“I am fascinated by the fact that the world is basically run by little invisible creatures that most people completely ignore,” says Rima Franklin, Ph.D., associate professor of microbial ecology in the VCU College of Humanities and Sciences Department of Biology. Franklin studies microbes — microscopic, usually single-celled organisms that are the oldest form of life.
“These microbes make Earth habitable for us by purifying water, decomposing wastes, recycling nutrients and even making most of the oxygen we breathe,” she says. “Nearly everyone recognizes that microbes are key to human health, but few people appreciate how essential microorganisms are for maintaining the health of the planet.”

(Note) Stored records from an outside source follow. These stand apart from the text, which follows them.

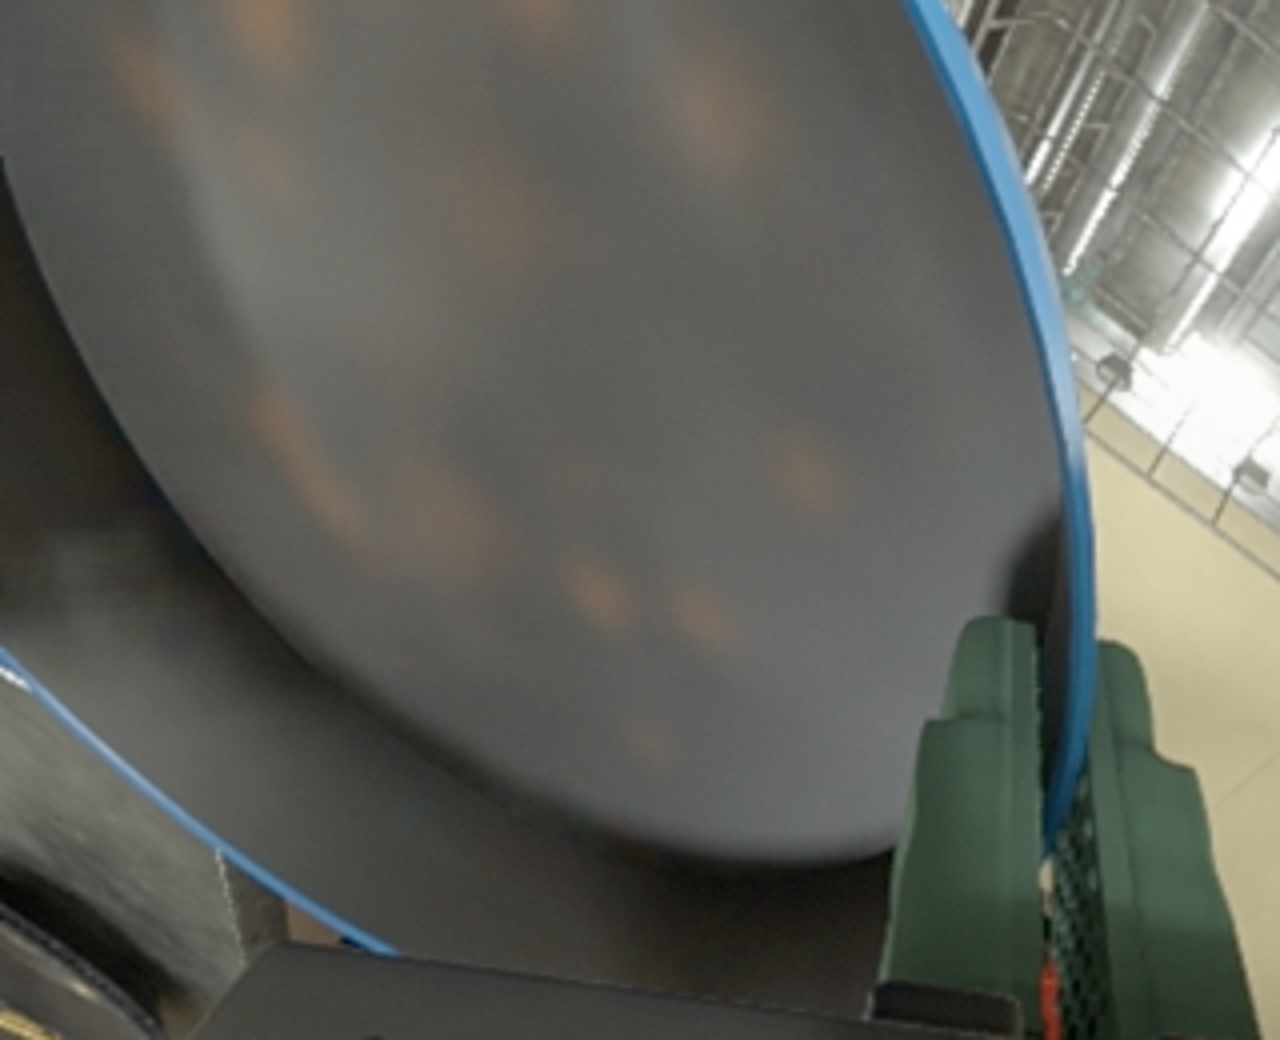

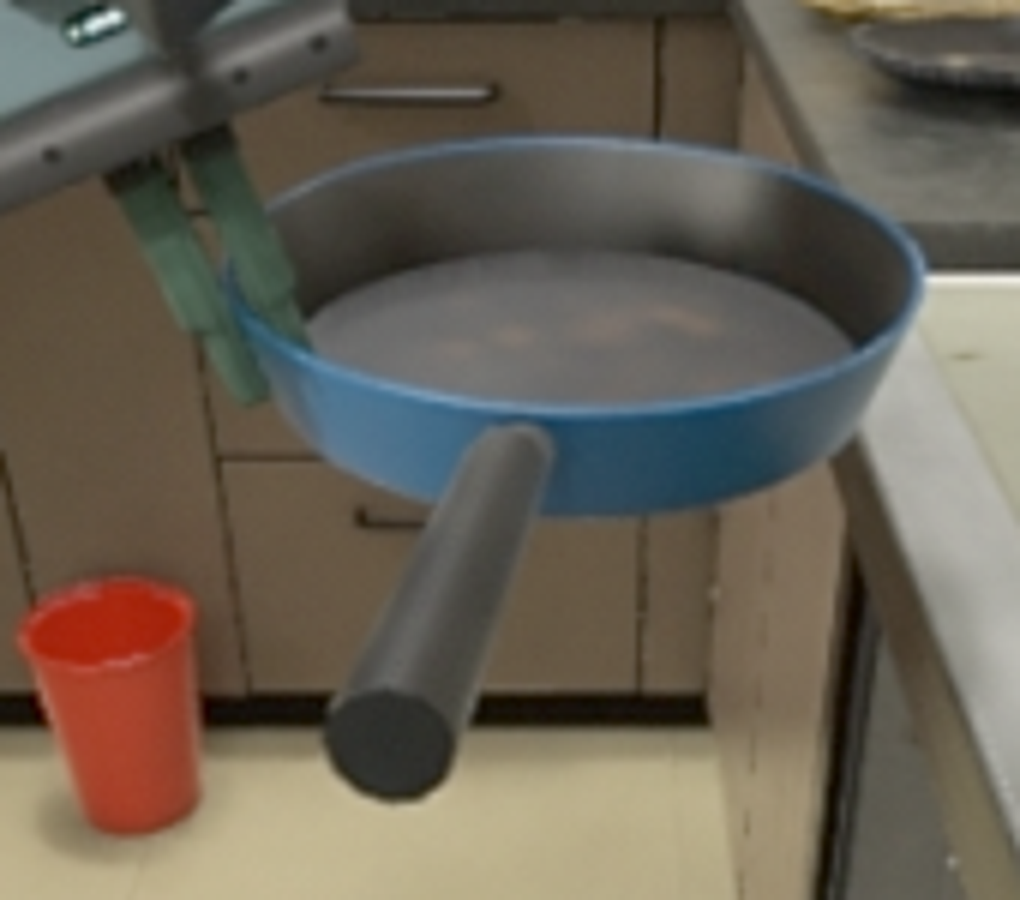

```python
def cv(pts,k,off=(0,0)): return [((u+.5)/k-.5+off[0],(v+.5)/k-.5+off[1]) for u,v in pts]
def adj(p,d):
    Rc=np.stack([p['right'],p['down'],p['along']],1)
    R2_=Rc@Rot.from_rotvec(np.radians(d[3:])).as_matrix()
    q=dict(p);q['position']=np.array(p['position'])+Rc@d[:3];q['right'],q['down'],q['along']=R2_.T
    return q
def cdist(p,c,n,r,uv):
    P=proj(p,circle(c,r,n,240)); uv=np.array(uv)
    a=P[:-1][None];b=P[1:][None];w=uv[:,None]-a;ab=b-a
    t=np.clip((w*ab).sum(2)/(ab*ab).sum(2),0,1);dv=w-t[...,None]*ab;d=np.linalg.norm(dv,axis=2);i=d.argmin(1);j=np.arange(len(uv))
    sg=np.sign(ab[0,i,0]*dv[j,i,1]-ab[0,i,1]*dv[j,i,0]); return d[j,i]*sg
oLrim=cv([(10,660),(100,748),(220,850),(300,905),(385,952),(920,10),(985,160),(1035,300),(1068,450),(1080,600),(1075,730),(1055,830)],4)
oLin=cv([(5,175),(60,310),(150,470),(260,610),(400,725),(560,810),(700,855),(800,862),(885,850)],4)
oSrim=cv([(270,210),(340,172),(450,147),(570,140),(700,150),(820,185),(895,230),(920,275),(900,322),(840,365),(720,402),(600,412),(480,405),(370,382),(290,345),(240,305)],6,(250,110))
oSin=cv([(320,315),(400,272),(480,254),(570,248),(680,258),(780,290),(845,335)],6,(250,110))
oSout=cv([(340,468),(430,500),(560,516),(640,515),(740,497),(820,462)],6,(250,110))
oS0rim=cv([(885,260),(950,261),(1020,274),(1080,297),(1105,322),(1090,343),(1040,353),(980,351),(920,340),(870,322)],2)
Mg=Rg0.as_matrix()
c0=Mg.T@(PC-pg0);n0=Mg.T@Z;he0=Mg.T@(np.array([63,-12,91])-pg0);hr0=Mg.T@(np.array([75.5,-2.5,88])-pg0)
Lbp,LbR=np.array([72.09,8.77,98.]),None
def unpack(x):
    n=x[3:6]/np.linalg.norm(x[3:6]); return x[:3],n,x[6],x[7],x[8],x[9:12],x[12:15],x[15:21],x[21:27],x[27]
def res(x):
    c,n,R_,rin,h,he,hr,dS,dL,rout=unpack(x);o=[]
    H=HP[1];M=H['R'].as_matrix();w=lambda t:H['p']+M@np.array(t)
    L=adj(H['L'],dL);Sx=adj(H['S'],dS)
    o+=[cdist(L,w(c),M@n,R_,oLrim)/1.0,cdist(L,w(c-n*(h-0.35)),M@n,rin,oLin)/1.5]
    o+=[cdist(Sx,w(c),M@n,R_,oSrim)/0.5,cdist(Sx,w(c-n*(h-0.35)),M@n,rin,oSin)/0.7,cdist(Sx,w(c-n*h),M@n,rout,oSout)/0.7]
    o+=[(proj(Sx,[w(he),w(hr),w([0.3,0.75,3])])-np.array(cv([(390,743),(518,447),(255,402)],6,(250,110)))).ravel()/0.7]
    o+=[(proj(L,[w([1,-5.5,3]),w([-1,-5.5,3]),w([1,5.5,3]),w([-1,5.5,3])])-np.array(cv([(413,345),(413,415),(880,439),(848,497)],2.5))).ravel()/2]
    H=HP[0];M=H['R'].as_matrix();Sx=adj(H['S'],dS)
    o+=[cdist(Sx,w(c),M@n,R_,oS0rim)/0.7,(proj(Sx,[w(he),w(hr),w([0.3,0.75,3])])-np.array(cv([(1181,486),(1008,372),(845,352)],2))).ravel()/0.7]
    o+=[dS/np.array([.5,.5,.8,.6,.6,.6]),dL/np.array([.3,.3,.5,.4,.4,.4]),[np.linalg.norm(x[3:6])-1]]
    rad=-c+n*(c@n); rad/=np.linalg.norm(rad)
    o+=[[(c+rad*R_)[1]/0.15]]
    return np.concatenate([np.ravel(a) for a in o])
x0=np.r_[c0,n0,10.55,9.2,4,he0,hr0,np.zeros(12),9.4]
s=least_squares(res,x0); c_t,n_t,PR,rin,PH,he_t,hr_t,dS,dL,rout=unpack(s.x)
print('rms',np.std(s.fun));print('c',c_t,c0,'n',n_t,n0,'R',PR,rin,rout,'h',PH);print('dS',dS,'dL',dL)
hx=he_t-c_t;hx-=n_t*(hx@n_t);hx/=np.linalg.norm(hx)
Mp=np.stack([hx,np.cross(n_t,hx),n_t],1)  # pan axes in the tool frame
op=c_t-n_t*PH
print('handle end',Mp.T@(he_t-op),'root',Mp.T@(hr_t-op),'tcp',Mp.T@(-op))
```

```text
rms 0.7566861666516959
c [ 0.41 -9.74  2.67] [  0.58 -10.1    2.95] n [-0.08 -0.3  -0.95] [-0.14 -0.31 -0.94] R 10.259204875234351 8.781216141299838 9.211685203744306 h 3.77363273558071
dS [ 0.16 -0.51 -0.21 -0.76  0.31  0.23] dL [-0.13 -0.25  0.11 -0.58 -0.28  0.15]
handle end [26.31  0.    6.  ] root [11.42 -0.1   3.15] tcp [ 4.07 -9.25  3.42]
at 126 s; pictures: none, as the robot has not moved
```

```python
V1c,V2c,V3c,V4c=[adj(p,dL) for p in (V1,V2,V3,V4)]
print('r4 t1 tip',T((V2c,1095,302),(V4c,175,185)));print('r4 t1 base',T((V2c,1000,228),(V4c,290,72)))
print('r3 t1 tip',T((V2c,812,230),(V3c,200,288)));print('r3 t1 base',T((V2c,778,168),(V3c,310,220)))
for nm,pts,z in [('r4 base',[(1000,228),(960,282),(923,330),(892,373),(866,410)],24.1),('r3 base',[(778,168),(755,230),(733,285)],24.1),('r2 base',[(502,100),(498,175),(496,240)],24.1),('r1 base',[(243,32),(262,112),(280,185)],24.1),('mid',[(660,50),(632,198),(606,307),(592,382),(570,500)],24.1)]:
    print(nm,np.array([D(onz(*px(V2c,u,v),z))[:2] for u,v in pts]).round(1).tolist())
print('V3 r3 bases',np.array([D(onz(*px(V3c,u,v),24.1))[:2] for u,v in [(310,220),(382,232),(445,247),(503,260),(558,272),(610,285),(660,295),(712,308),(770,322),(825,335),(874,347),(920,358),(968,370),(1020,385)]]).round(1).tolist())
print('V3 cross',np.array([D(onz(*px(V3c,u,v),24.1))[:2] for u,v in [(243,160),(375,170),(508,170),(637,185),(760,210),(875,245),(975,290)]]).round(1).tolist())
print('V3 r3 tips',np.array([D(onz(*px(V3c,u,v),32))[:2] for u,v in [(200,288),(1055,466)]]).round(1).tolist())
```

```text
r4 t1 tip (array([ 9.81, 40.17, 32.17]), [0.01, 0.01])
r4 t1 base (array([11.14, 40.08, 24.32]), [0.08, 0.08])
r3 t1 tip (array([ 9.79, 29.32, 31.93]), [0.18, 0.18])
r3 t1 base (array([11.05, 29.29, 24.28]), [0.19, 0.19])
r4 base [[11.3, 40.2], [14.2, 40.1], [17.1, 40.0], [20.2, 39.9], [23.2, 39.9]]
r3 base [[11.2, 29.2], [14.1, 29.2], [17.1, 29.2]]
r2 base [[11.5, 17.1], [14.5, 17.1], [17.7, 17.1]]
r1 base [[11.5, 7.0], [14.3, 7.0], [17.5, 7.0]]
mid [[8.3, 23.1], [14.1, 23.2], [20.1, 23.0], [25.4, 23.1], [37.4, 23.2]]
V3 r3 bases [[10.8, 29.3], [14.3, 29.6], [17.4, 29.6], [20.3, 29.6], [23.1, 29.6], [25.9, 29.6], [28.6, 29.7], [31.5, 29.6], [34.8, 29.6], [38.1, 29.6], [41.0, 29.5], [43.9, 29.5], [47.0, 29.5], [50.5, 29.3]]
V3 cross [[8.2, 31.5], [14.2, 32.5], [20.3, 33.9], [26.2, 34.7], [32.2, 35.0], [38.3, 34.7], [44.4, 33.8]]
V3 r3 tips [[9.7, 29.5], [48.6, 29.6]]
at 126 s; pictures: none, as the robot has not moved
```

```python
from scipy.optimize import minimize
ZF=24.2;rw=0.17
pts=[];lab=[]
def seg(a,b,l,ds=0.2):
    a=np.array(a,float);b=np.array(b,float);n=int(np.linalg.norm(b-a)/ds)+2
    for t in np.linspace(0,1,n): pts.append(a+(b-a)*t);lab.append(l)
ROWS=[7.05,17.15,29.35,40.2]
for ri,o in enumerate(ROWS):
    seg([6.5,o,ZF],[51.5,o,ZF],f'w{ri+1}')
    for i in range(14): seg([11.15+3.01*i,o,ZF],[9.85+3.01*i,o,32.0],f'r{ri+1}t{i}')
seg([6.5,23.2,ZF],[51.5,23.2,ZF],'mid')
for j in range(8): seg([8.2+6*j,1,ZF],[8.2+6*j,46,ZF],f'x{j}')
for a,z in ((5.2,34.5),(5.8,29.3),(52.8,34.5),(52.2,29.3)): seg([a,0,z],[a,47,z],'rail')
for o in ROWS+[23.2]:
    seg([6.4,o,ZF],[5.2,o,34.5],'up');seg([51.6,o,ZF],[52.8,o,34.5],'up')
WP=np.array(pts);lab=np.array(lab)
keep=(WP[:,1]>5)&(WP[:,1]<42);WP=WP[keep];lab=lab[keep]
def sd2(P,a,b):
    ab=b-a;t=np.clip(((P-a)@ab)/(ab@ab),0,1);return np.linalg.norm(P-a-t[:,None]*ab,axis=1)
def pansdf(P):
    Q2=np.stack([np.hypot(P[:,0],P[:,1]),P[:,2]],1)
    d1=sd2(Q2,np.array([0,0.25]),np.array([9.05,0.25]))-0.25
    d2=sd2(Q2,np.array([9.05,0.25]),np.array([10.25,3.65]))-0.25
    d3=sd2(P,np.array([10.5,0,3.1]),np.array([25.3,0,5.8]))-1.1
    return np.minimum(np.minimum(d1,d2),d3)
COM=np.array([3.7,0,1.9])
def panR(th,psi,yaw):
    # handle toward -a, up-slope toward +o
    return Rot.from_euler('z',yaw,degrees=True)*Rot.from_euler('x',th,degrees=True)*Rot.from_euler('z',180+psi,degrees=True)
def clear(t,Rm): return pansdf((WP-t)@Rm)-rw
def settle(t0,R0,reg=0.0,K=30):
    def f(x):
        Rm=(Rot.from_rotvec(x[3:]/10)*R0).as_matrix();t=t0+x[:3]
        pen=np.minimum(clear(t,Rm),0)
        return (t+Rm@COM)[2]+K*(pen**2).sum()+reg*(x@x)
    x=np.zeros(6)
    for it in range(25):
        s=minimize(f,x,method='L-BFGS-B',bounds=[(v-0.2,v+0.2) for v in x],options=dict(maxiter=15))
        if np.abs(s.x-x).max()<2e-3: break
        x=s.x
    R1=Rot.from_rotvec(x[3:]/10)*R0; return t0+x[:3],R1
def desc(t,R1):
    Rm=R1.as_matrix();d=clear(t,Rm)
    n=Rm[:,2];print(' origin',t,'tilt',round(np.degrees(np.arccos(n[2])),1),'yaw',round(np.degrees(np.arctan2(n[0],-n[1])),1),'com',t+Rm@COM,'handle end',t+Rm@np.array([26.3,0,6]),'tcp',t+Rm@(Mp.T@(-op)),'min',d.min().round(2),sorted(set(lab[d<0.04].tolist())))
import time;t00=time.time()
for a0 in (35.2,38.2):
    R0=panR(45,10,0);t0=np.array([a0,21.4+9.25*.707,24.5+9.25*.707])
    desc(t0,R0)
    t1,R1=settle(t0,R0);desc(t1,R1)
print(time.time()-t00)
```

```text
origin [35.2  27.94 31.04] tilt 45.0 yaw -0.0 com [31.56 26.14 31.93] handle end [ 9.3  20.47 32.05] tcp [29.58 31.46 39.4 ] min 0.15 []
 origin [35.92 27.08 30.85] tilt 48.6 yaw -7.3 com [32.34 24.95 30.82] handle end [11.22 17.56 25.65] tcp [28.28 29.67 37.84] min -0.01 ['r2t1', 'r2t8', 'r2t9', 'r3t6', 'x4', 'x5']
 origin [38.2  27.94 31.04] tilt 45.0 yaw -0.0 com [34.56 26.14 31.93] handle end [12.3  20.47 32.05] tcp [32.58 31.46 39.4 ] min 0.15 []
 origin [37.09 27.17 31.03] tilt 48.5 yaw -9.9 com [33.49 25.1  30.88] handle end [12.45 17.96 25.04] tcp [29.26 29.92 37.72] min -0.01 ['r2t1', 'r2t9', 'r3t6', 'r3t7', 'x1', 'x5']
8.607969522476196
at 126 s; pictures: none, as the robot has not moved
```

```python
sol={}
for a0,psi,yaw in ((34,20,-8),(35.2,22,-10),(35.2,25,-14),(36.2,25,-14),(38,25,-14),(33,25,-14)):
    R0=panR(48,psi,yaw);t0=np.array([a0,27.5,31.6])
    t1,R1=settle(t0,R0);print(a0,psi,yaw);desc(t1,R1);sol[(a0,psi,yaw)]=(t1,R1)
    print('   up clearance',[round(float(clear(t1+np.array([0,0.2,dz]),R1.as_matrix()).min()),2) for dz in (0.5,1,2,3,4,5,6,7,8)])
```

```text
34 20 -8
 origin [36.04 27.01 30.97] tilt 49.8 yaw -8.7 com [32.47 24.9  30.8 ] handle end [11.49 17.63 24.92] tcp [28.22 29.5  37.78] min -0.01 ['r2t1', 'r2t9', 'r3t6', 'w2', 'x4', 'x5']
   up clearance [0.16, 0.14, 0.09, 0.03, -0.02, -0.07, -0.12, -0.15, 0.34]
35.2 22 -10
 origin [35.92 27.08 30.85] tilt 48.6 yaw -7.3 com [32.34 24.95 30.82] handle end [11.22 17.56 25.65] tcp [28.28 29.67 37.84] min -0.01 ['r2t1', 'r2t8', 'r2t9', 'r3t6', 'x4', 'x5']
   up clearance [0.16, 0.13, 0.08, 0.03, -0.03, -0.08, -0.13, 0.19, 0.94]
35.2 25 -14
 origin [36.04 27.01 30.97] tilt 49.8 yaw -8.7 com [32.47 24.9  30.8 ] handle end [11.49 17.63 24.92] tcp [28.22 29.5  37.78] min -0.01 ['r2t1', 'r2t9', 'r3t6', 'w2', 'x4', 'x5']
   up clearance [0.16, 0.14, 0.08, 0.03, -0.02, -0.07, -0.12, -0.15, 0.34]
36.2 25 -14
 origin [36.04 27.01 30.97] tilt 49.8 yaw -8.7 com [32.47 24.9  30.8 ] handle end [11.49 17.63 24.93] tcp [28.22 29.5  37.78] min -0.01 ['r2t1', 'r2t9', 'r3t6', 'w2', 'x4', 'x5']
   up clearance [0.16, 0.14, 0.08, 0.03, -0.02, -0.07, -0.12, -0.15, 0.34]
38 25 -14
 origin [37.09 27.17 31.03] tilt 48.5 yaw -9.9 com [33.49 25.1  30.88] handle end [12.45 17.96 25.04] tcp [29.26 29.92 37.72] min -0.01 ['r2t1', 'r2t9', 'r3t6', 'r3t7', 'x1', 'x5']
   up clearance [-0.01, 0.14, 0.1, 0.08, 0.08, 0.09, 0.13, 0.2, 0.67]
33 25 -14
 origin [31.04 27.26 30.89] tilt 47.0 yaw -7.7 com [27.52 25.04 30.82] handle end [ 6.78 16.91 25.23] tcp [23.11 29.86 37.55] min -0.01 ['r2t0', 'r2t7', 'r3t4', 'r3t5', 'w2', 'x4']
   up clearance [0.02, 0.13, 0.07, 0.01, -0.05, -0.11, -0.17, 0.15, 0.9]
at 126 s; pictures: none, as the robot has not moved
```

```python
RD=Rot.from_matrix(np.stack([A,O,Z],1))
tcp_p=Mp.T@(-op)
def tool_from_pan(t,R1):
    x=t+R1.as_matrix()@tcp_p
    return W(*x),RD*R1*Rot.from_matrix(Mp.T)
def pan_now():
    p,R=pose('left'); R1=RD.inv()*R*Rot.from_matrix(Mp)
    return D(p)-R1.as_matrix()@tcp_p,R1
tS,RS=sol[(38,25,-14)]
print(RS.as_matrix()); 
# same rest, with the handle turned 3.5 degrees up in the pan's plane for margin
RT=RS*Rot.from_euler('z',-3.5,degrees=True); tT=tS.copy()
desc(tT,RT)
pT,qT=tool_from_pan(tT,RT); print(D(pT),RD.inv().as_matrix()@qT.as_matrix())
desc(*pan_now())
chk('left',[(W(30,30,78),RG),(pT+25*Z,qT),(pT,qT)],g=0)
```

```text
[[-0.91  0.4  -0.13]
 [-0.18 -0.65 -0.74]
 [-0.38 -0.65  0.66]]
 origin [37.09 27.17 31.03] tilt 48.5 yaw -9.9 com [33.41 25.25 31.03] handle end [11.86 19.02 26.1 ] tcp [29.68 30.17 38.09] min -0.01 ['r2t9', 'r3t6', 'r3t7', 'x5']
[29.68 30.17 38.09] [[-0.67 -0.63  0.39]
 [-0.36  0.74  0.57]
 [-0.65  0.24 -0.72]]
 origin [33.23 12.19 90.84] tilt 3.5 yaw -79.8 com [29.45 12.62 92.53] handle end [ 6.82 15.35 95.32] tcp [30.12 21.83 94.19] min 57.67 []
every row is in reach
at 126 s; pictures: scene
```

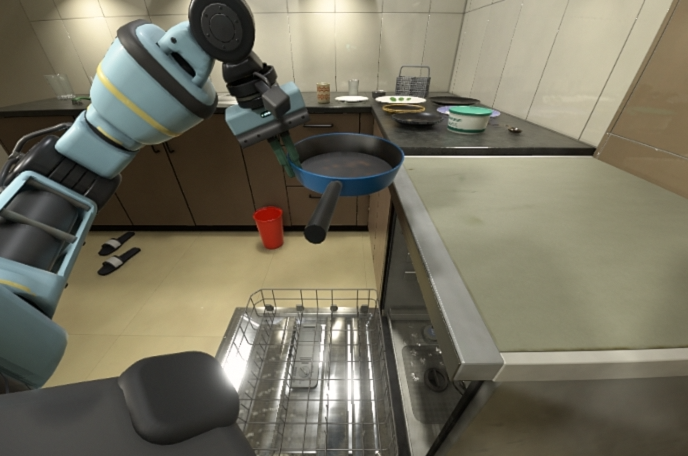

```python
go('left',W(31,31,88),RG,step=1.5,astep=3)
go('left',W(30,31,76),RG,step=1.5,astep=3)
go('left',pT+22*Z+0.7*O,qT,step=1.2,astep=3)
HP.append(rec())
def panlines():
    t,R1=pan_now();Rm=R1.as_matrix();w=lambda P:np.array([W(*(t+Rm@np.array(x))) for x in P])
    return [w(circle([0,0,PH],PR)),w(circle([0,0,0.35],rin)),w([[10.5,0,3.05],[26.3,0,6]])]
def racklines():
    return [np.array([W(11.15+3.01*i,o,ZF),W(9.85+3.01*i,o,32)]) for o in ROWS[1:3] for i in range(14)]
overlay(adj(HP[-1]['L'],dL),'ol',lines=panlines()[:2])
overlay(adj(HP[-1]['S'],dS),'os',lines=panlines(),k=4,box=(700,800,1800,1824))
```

Her specific research focuses on bacteria, and at the VCU Rice Rivers Center, Franklin and her students collect soil and water samples to study their rates of biogeochemical cycling or to determine DNA sequences, from which they can gain valuable insights into these microbes’ biology and their roles in environmental ecosystems.
“Most microbes don’t like to grow in the lab, so it’s only since the DNA sequencing technology became common (around 25 years ago) that we have come to fully understand the complexity and diversity of microbial communities,” she says.
Franklin is interested in how communities of microbes develop and function in the environment, and what factors influence their behavior and stability. How Earth’s ecosystems respond to environmental change or disruption will be determined by how microbes respond to them, she says.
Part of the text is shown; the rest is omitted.